Fig. 1: Three-dimensional response of two example cells.

a Proposed framework for 3D orientation. Top: tilt is measured by sensing the gravity vector (green pendulum) in egocentric coordinates, resulting in a 2D spherical topology. Bottom: azimuth has a circular topology, and is measured by rotating an earth-horizontal compass in alignment with the head-horizontal plane (TA frame). b Schematic of the arena used to identify azimuth-tuned cells in the horizontal plane. c, d Example azimuth tuning of a traditional HD cell, i.e. tuned to azimuth (Az-tuned) in the ADN (c) and another cell not tuned to azimuth (non-Az-tuned cell) in the cingulum (d), as the mouse walks freely in light (red) and darkness (black) in a horizontal arena (shown in b), on a platform oriented horizontally (shown in e, left; broken pink lines) and in the rotator (shown in h; gray lines). The azimuth-tuned cell showed significant tuning with different preferred directions (PD) in all setups, although response was strongly attenuated in the rotator (compare gray with red/pink lines). e Schematic of a 3D orientable platform used to measure 3D tuning. f, g Tuning curves for the two cells in c and d, obtained from responses as the mouse foraged on the orientable platform (shown in e).
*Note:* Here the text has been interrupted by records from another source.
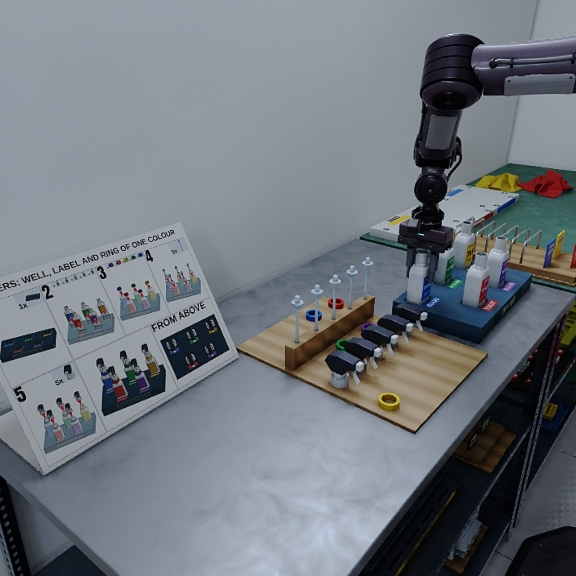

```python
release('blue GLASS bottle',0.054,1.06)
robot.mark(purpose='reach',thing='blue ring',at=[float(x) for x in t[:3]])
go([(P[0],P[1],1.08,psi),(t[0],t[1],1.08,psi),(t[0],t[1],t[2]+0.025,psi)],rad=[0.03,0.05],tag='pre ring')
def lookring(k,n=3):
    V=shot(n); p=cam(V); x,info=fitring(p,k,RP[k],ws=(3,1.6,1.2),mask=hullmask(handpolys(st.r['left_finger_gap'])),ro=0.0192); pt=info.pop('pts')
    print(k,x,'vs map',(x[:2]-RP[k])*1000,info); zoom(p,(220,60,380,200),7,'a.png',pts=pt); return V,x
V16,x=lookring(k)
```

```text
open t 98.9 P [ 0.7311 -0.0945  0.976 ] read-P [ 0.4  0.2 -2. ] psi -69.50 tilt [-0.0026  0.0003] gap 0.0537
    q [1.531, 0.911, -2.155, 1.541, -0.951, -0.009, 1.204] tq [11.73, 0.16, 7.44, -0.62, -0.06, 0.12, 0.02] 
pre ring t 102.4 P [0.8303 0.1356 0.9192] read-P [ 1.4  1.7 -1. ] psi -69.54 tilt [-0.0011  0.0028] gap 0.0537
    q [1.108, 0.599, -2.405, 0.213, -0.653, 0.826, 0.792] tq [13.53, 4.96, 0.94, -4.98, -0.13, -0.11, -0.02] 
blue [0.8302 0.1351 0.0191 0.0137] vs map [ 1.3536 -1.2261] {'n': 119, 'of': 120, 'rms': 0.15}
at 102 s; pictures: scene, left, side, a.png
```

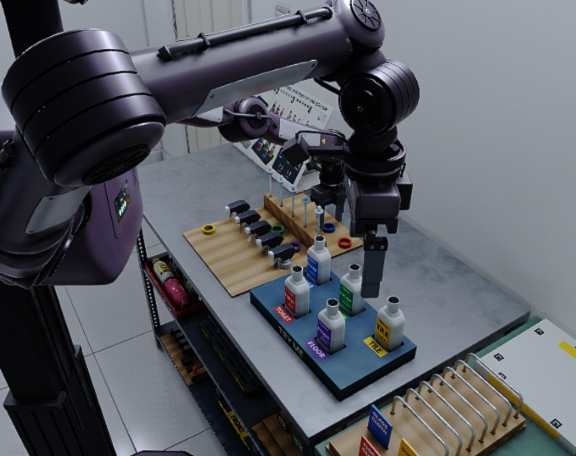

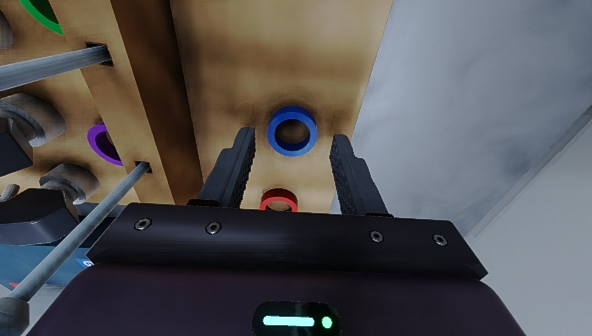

Firing rate is shown as a heat map in 3D space (Supplementary Movies 1, 2). The peak and trough of the average tilt response (across all azimuths) are indicated with arrows on the color scale; NTA = (peak-trough)/peak. Note that tuning curves are restricted to 60° tilt (Methods). h Schematic of a rotator used to measure full 3D tuning curves. i, j Tuning curves for the two cells in c, f and d, g as the mouse was passively re-oriented uniformly throughout the full 3D space using the rotator (Supplementary Movies 3–5).